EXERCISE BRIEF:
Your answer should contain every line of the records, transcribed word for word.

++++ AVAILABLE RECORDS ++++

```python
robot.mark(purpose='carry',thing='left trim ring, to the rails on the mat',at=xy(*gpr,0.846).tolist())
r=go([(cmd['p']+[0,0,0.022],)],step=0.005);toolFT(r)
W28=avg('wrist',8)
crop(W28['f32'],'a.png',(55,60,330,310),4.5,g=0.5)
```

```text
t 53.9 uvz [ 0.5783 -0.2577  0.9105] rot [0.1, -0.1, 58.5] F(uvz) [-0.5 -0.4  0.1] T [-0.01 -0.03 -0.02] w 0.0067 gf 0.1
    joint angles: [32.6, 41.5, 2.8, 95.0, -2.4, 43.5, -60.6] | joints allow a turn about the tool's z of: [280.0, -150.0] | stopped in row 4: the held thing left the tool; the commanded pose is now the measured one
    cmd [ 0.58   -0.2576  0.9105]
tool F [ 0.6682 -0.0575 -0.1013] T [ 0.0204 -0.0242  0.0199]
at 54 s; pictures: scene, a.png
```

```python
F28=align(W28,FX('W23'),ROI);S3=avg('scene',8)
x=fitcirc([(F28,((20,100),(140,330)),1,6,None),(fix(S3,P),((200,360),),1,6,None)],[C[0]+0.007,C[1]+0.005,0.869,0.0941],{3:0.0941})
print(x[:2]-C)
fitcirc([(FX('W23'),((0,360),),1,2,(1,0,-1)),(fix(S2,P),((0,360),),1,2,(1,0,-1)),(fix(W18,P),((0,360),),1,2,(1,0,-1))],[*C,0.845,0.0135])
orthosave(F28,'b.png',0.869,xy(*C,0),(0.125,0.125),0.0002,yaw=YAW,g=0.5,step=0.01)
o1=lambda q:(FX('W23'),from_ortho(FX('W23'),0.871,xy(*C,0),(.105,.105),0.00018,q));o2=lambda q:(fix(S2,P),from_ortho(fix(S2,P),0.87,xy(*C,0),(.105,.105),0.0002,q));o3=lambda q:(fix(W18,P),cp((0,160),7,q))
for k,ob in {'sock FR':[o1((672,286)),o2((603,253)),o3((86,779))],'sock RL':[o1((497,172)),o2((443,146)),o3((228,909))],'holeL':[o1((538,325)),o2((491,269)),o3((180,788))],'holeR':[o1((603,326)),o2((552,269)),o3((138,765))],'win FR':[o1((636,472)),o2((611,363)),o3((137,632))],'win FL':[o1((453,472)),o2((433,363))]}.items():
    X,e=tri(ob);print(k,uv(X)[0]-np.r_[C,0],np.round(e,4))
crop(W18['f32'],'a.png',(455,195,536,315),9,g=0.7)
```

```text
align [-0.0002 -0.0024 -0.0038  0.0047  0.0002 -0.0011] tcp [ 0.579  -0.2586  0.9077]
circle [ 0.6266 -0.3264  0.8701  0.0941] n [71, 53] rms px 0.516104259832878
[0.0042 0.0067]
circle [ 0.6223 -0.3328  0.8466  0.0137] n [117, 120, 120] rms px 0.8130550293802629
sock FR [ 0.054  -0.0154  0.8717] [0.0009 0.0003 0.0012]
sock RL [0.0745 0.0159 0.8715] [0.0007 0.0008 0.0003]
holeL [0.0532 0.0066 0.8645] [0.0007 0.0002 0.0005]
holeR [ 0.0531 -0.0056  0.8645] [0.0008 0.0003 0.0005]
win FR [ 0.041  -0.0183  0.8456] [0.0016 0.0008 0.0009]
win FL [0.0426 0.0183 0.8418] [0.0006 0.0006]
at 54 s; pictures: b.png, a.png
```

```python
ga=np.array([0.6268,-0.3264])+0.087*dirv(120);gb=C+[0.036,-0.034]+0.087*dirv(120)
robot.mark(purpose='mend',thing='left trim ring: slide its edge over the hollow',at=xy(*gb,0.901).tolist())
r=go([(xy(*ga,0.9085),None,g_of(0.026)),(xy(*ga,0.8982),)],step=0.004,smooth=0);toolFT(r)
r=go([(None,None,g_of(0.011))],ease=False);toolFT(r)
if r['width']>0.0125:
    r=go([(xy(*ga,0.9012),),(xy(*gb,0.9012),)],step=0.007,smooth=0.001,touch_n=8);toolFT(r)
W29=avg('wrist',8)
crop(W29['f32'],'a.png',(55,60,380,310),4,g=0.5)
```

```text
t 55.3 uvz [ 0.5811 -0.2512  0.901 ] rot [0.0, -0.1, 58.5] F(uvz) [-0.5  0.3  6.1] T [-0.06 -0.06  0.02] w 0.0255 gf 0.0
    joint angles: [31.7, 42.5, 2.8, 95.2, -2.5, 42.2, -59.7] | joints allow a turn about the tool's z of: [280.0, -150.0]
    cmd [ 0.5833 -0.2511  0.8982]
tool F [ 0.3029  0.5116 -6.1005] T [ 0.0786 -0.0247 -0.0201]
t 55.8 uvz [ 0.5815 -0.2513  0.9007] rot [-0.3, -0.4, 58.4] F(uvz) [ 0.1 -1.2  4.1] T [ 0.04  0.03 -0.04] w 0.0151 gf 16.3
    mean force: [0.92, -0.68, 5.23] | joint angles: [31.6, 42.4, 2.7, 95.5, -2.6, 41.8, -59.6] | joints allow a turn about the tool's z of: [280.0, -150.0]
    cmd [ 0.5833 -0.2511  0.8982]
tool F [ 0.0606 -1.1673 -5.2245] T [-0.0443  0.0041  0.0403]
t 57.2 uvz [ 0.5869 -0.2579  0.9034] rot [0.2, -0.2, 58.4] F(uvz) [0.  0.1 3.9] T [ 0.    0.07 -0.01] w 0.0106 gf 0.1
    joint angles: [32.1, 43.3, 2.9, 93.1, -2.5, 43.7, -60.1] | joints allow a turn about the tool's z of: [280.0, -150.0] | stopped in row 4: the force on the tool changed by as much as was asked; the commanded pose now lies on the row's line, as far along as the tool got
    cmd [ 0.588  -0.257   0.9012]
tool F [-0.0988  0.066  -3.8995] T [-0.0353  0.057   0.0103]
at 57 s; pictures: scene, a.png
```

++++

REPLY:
```python
robot.mark(purpose='carry',thing='left trim ring, to the rails on the mat',at=xy(*gpr,0.846).tolist())
r=go([(cmd['p']+[0,0,0.022],)],step=0.005);toolFT(r)
W28=avg('wrist',8)
crop(W28['f32'],'a.png',(55,60,330,310),4.5,g=0.5)
```

```text
t 53.9 uvz [ 0.5783 -0.2577  0.9105] rot [0.1, -0.1, 58.5] F(uvz) [-0.5 -0.4  0.1] T [-0.01 -0.03 -0.02] w 0.0067 gf 0.1
    joint angles: [32.6, 41.5, 2.8, 95.0, -2.4, 43.5, -60.6] | joints allow a turn about the tool's z of: [280.0, -150.0] | stopped in row 4: the held thing left the tool; the commanded pose is now the measured one
    cmd [ 0.58   -0.2576  0.9105]
tool F [ 0.6682 -0.0575 -0.1013] T [ 0.0204 -0.0242  0.0199]
at 54 s; pictures: scene, a.png
```

```python
F28=align(W28,FX('W23'),ROI);S3=avg('scene',8)
x=fitcirc([(F28,((20,100),(140,330)),1,6,None),(fix(S3,P),((200,360),),1,6,None)],[C[0]+0.007,C[1]+0.005,0.869,0.0941],{3:0.0941})
print(x[:2]-C)
fitcirc([(FX('W23'),((0,360),),1,2,(1,0,-1)),(fix(S2,P),((0,360),),1,2,(1,0,-1)),(fix(W18,P),((0,360),),1,2,(1,0,-1))],[*C,0.845,0.0135])
orthosave(F28,'b.png',0.869,xy(*C,0),(0.125,0.125),0.0002,yaw=YAW,g=0.5,step=0.01)
o1=lambda q:(FX('W23'),from_ortho(FX('W23'),0.871,xy(*C,0),(.105,.105),0.00018,q));o2=lambda q:(fix(S2,P),from_ortho(fix(S2,P),0.87,xy(*C,0),(.105,.105),0.0002,q));o3=lambda q:(fix(W18,P),cp((0,160),7,q))
for k,ob in {'sock FR':[o1((672,286)),o2((603,253)),o3((86,779))],'sock RL':[o1((497,172)),o2((443,146)),o3((228,909))],'holeL':[o1((538,325)),o2((491,269)),o3((180,788))],'holeR':[o1((603,326)),o2((552,269)),o3((138,765))],'win FR':[o1((636,472)),o2((611,363)),o3((137,632))],'win FL':[o1((453,472)),o2((433,363))]}.items():
    X,e=tri(ob);print(k,uv(X)[0]-np.r_[C,0],np.round(e,4))
crop(W18['f32'],'a.png',(455,195,536,315),9,g=0.7)
```

```text
align [-0.0002 -0.0024 -0.0038  0.0047  0.0002 -0.0011] tcp [ 0.579  -0.2586  0.9077]
circle [ 0.6266 -0.3264  0.8701  0.0941] n [71, 53] rms px 0.516104259832878
[0.0042 0.0067]
circle [ 0.6223 -0.3328  0.8466  0.0137] n [117, 120, 120] rms px 0.8130550293802629
sock FR [ 0.054  -0.0154  0.8717] [0.0009 0.0003 0.0012]
sock RL [0.0745 0.0159 0.8715] [0.0007 0.0008 0.0003]
holeL [0.0532 0.0066 0.8645] [0.0007 0.0002 0.0005]
holeR [ 0.0531 -0.0056  0.8645] [0.0008 0.0003 0.0005]
win FR [ 0.041  -0.0183  0.8456] [0.0016 0.0008 0.0009]
win FL [0.0426 0.0183 0.8418] [0.0006 0.0006]
at 54 s; pictures: b.png, a.png
```

```python
ga=np.array([0.6268,-0.3264])+0.087*dirv(120);gb=C+[0.036,-0.034]+0.087*dirv(120)
robot.mark(purpose='mend',thing='left trim ring: slide its edge over the hollow',at=xy(*gb,0.901).tolist())
r=go([(xy(*ga,0.9085),None,g_of(0.026)),(xy(*ga,0.8982),)],step=0.004,smooth=0);toolFT(r)
r=go([(None,None,g_of(0.011))],ease=False);toolFT(r)
if r['width']>0.0125:
    r=go([(xy(*ga,0.9012),),(xy(*gb,0.9012),)],step=0.007,smooth=0.001,touch_n=8);toolFT(r)
W29=avg('wrist',8)
crop(W29['f32'],'a.png',(55,60,380,310),4,g=0.5)
```

```text
t 55.3 uvz [ 0.5811 -0.2512  0.901 ] rot [0.0, -0.1, 58.5] F(uvz) [-0.5  0.3  6.1] T [-0.06 -0.06  0.02] w 0.0255 gf 0.0
    joint angles: [31.7, 42.5, 2.8, 95.2, -2.5, 42.2, -59.7] | joints allow a turn about the tool's z of: [280.0, -150.0]
    cmd [ 0.5833 -0.2511  0.8982]
tool F [ 0.3029  0.5116 -6.1005] T [ 0.0786 -0.0247 -0.0201]
t 55.8 uvz [ 0.5815 -0.2513  0.9007] rot [-0.3, -0.4, 58.4] F(uvz) [ 0.1 -1.2  4.1] T [ 0.04  0.03 -0.04] w 0.0151 gf 16.3
    mean force: [0.92, -0.68, 5.23] | joint angles: [31.6, 42.4, 2.7, 95.5, -2.6, 41.8, -59.6] | joints allow a turn about the tool's z of: [280.0, -150.0]
    cmd [ 0.5833 -0.2511  0.8982]
tool F [ 0.0606 -1.1673 -5.2245] T [-0.0443  0.0041  0.0403]
t 57.2 uvz [ 0.5869 -0.2579  0.9034] rot [0.2, -0.2, 58.4] F(uvz) [0.  0.1 3.9] T [ 0.    0.07 -0.01] w 0.0106 gf 0.1
    joint angles: [32.1, 43.3, 2.9, 93.1, -2.5, 43.7, -60.1] | joints allow a turn about the tool's z of: [280.0, -150.0] | stopped in row 4: the force on the tool changed by as much as was asked; the commanded pose now lies on the row's line, as far along as the tool got
    cmd [ 0.588  -0.257   0.9012]
tool F [-0.0988  0.066  -3.8995] T [-0.0353  0.057   0.0103]
at 57 s; pictures: scene, a.png
```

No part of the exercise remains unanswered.